Pero los Estados Unidos no son, como querrían, un espectador de la crisis contemporánea sino uno de sus protagonistas. Si a Europa le intere­san los acontecimientos norteamericanos, a los Estados Unidos no le interesan menos los aconte­cimientos europeos. La bancarrota europea signi­ficaría para los Estados Unidos el principio de su propia bancarrota. Norte América se ve for­zada por eso, a seguir prestando dinero a sus deudores europeos. Para que Europa le pague algún día, Norte América necesita continuar asis­tiéndola financieramente. No lo hace, naturalmente, sin exigir garantías excepcionales. Fran­cia obtuvo, con Poinearé, un préstamo de la banca norteamericana a condición, de reducir sus gastos y aumentar sus impuestos. Alemania, a cambio de la ayuda financiera que le acuerda el plan Dawes, se somete al control de los Estados Unidos.

Norte-América no puede desinteresarse de la suerte de Europa. No puede encerrarse dentro de sus murallas económicas: Al revés de Europa, los Estados Unidos sufren de plétora, de oro. La ex­periencia norteamericana nos enseña que si la falta de oro es un mal, el exceso de oro casi es un mal también. La plétora de oro origina encareci­miento de la vida y abaratamiento del capital. El oro es fatal al mundo, en la tragedia contemporá­nea, como en la ópera wagneriana.

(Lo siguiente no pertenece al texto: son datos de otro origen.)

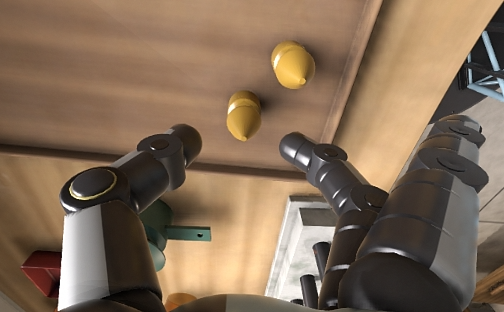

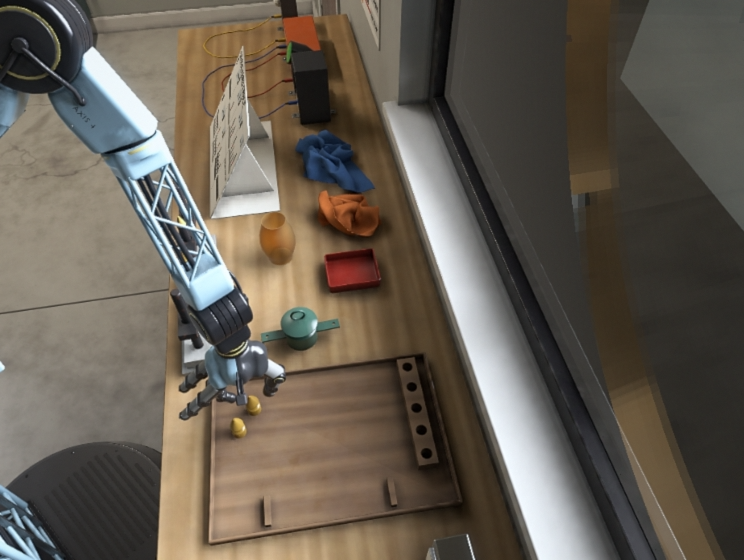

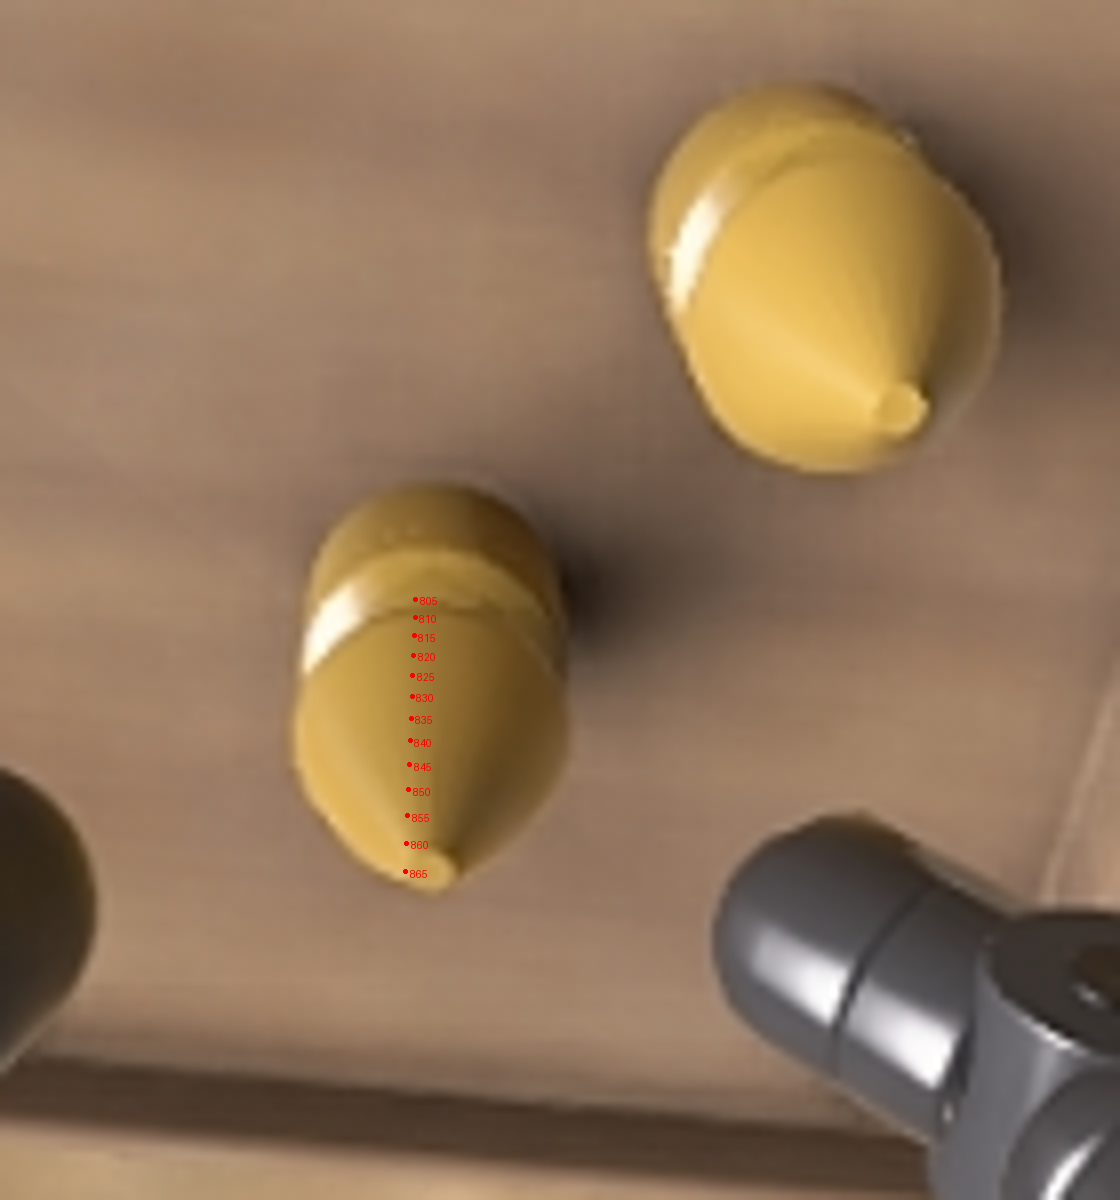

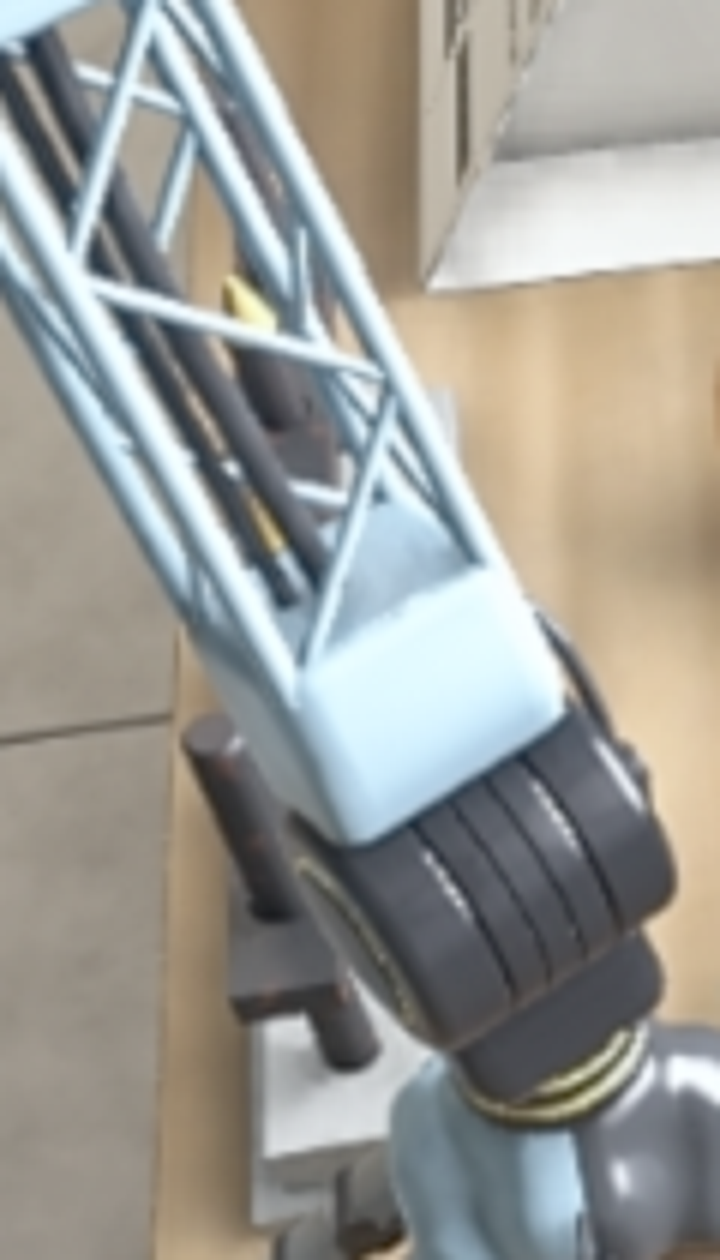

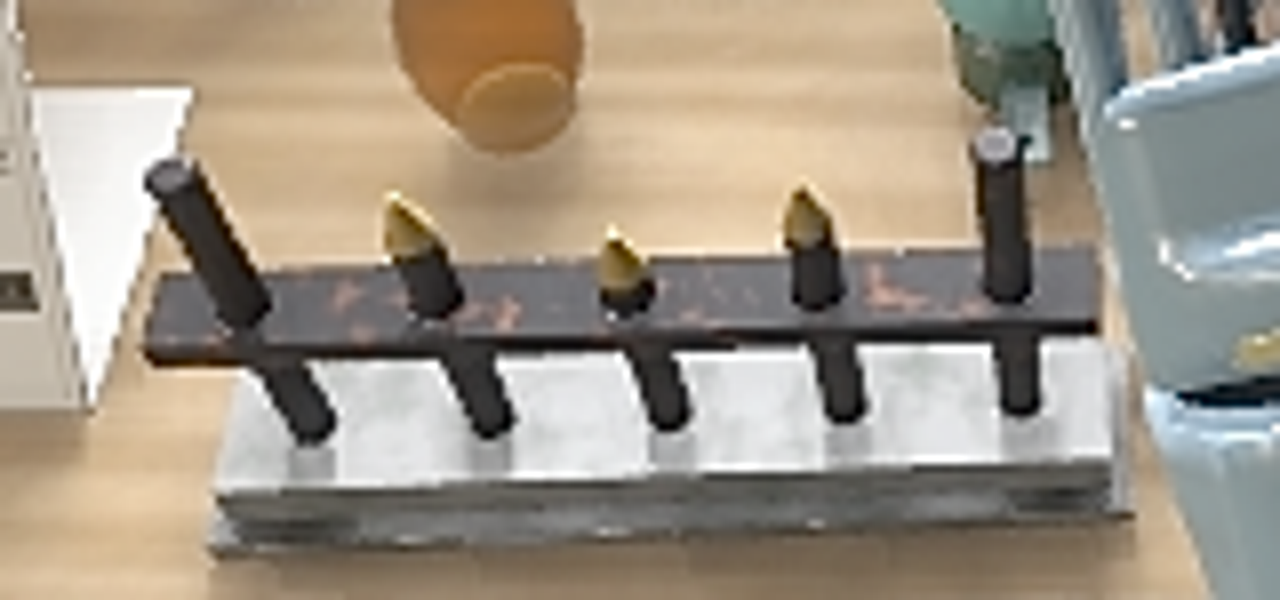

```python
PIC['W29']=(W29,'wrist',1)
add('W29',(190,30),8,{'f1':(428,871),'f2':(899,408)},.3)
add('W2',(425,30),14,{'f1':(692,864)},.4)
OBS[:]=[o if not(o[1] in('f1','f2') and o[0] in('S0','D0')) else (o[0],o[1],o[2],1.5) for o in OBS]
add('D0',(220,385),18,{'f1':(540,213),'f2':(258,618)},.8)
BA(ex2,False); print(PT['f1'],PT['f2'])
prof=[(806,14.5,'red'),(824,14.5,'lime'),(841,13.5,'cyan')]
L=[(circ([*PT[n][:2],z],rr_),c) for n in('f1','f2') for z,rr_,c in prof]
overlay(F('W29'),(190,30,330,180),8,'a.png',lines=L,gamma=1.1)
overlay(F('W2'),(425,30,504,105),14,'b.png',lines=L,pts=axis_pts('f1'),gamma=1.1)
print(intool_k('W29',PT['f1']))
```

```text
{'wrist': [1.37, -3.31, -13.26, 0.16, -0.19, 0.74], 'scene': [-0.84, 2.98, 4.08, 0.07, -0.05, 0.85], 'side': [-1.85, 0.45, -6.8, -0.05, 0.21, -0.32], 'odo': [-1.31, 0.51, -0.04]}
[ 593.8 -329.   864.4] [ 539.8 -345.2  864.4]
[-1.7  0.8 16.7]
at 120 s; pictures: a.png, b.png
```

El empobrecimiento de Europa representa pa­ra las finanzas y la industria norteamericanas la pérdida de inmensos mercados. La miseria y el desorden europeos disminuyen las exportaciones norteamericanas. Producen una crisis de desocu­pación en la agricultura y en la industria yanquis. La desocupación a su turno exaspera la cuestión social. Crea en el proletariado un estado de ánimo favorable, a la propagación de ideas revolu­cionarias.

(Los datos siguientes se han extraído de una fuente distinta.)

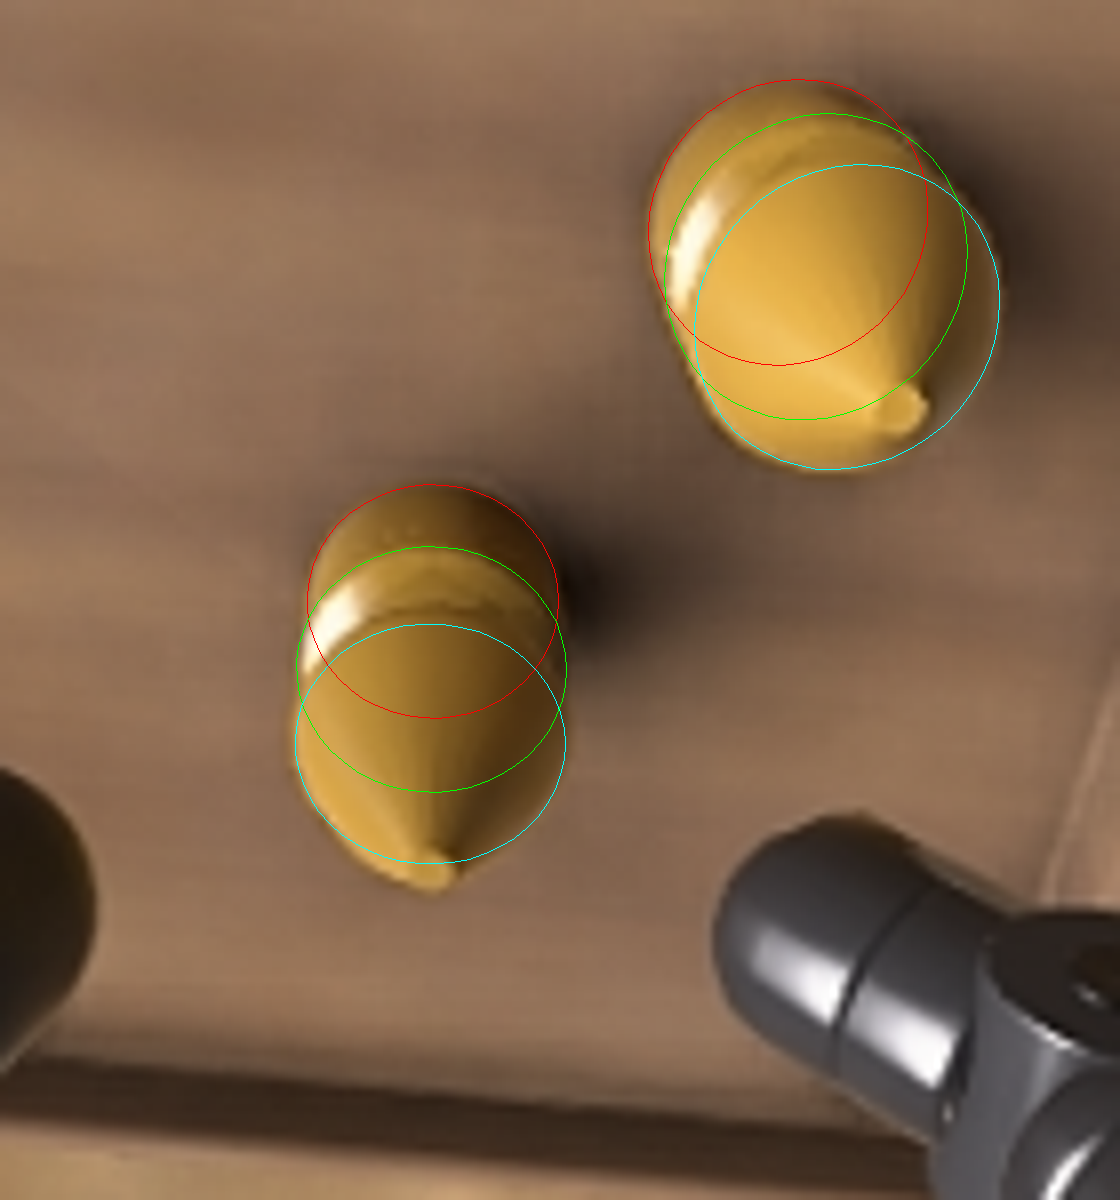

Malgrado la victoria electoral de los republica­nos, malgrado su valor de afirmación imperialista y conservadora, es evidente que se difunde en los Estados Unidos un humor revolucionario. Varios hechos denuncian que los Estados Unidos no son, a este respecto, tan inexpugnables ni tan inmunes como algunos creen. El orientamiento de los obreros americanos adquiere rumbos cada vez más atrevidos. Los pequeños farmers,2 pauperizados por la baja de los productos agrícolas, de­sertan definitivamente de loa rangos de los viejos partidos.    

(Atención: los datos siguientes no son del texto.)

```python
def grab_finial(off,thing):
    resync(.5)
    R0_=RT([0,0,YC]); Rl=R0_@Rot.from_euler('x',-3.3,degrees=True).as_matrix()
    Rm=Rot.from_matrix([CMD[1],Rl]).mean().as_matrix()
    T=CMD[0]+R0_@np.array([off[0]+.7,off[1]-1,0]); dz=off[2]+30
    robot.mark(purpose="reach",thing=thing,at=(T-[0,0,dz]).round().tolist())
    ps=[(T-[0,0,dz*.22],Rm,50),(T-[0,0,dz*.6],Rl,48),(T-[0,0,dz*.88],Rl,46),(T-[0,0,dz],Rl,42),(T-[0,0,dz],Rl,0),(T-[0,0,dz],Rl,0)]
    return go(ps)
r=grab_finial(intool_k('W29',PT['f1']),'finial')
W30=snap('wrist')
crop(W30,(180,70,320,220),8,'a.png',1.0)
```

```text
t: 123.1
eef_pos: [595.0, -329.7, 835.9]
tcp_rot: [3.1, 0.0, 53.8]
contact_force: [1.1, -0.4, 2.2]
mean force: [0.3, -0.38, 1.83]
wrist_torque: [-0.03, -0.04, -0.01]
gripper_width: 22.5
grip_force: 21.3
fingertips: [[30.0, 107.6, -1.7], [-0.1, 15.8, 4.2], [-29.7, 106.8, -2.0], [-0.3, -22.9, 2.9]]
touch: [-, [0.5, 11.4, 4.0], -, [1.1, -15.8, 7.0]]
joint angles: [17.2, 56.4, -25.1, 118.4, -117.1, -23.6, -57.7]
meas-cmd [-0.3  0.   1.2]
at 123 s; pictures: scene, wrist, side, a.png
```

También, en los Estados Unidos el antiguo sis­tema bipartido se encuentra en crisis. La candidatura Lafollete ha roto, definitivamente el equilibrio de la política tradicional. Anuncia la aparición de una tercera corriente. Esta corriente no ha encontrado todavía su forma ni su expresión; pero sé ha afirmado como una poderosa fuerza renovadora. A la nueva facción es absur­do augurarle un destino análogo al de la que, hace varios años, se desprendió del partido republicano para seguir a Roosevelt. Los elementos menos representativos de su proselitismo son los republicanos cismáticos. Lafollette, ha sido, ante todo y sobre todo, un candidato de grupos agrarios y laboristas. Y, además de esta, otra corriente mas avanzada, siembra en los Estados Unidos ideas e inquietudes renovadoras.


NOTAS:

1 Director, Impulsor dinámico de una idea o un acto.

2 Agricultores, campesinos o propietarios agrícolas.